The Housing (Scotland) Act 1966 (1966 c. 49) was an act of the Parliament of the United Kingdom that consolidated certain enactments relating to housing in Scotland, with the exception of certain provisions relating to financial matters.

== Provisions ==
=== Repealed enactments ===
Section 212 of the act repealed 13 enactments, listed in parts I and II of the tenth schedule to the act.

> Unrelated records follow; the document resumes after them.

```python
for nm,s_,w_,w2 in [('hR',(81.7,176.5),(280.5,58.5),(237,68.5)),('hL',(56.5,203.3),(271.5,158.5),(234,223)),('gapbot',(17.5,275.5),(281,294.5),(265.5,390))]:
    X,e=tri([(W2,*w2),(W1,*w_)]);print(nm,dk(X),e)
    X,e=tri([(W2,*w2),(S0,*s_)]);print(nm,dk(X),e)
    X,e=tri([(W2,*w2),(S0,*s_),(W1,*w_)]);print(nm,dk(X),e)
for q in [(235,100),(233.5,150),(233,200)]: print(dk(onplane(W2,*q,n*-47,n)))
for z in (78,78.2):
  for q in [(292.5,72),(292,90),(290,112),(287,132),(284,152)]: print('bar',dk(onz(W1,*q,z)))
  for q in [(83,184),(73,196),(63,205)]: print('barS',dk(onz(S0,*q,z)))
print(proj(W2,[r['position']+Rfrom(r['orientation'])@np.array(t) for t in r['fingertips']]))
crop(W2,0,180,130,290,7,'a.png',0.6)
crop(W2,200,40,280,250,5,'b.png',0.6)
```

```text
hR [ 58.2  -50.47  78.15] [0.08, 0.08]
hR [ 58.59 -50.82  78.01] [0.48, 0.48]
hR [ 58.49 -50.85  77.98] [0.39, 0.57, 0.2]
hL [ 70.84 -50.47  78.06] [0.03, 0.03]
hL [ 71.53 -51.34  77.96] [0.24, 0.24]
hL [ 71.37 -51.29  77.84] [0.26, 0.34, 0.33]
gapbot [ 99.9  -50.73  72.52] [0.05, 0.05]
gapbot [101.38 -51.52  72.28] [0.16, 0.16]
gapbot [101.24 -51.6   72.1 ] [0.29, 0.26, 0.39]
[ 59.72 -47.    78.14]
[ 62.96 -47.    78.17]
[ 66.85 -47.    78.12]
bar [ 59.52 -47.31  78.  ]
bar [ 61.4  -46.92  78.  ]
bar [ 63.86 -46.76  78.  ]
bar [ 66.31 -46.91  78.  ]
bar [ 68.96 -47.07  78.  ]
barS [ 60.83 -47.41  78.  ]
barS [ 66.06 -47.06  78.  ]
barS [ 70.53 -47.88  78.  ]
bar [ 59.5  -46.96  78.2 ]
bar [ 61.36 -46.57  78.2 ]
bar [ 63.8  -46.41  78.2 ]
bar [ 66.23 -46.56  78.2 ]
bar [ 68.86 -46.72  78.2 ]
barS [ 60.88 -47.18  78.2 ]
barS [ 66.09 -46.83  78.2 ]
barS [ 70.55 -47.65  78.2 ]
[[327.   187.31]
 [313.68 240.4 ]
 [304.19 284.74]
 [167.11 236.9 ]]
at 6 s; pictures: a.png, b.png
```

Part I – Enactments repealed as from the commencement of this Act
| Citation | Short title | Extent of repeal |
|---|---|---|
| 14 Geo. 6. c. 34 | Housing (Scotland) Act 1950 | Sections 2 to 4. Sections 6 to 22. Sections 24 to 73. In section 74, the words "may in giving consent impose such conditions, and". Sections 79 to 82. In section 83, the words from "and accordingly" to the end of the section. In section 121, subsections (1) and (2). Section 131. In section 132, the words "V and" and the words "and section one hundred and thirty-one". Sections 133 and 134. Section 136. Sections 143 and 144. Sections 146 to 166. Sections 169 to 172. Section 177. Section 181. Section 185. In section 186, subsections (3) and (5). In section 187(1), the words from "and in the case" to "Part IV of this Act". Schedules 1 to 3. In Schedule 4, paragraphs 1, 2, 4, 5 and 6. Schedule 5. Schedules 11 and 12. In Schedule 13, Part II. |
| 15 & 16 Geo. 6 & 1 Eliz. 2. c. 63 | Housing (Scotland) Act 1952 | In section 2, subsection (2). Section 8. In section 9, subsection (5). |
| 2 & 3 Eliz. 2. c. 50 | Housing (Repairs and Rents) (Scotland) Act 1954 | Sections 1 to 3. Sections 6 to 8. In section 11, subsections (2) and (3). Section 13. In section 14, subsection (3). In section 15, subsection (2) and, in subsection (3), paragraph (5). In section 41(1), the words "subsection (1) of section seven". In section 44(3), the words "subsection (6) of section six of this Act, and to". |
| 2 & 3 Eliz. 2. c. 73 | Town and Country Planning (Scotland) Act 1954 | Section 39. |
| 5 & 6 Eliz. 2. c. 25 | Rent Act 1957 | In section 11, subsection (6). |
| 5 & 6 Eliz. 2. c. 38 | Housing and Town Development (Scotland) Act 1957 | Section 20. Section 22. In Schedule 1, paragraphs 1 and 7. |
| 7 & 8 Eliz. 2. c. 70 | Town and Country Planning (Scotland) Act 1959 | In section 27, paragraph (a) of subsection (5). |
| 9 & 10 Eliz. 2. c. 65 | Housing Act 1961 | Sections 12 to 19. Sections 21 to 23. Section 28. |
| 10 & 11 Eliz. 2. c. 28 | Housing (Scotland) Act 1962 | In section 14, subsection (1). Sections 21 to 31. Section 33. In section 34, subsections (2) and (3). In section 35(1), the words "in the case of those in Part II, modifications relating to houses unfit for human habitation". In Schedule 4, paragraphs 1, 9 to 25, 27 to 30 and 35. |
| 1964 c. 56 | Housing Act 1964 | Sections 13 to 19. Sections 22 to 28. Section 31. Sections 33 and 34. Section 36. Sections 38 to 44. Sections 58 and 59. Sections 64 to 84. Sections 86 to 91. In section 99, subsections (1) to (3) and subsections (5) and (6). Section 102. Section 103, except subsection (1). In section 107, paragraphs (d), (e) and (f). Schedules 3 and 4. In Schedule 5, the amendment of the Housing (Scotland) Act 1950. |
| 1965 c. 67 | Hire-Purchase (Scotland) Act 1965 | In Schedule 5, the amendment of the Housing (Scotland) Act 1950. |

Part II – Enactments repealed as from the appointed day
| Citation | Short title | Extent of repeal |
|---|---|---|
| 3 Edw. 7. c. 33 | Burgh Police (Scotland) Act 1903 | Sections 67 and 68. |
| 20 & 21 Geo. 5. c. 40 | Housing (Scotland) Act 1930 | In section 7, in subsection (1), paragraph (iv), and subsection (3). |

== Subsequent developments ==
Section 209 of the act was repealed by section 1(1) of, and part VI of schedule 1 to, the Statute Law (Repeals) Act 1981, which came into force on 21 May 1981.

The whole act was repealed by section 339(3) of, and schedule 24 to, the Housing (Scotland) Act 1987, which came into force on 15 August 1987.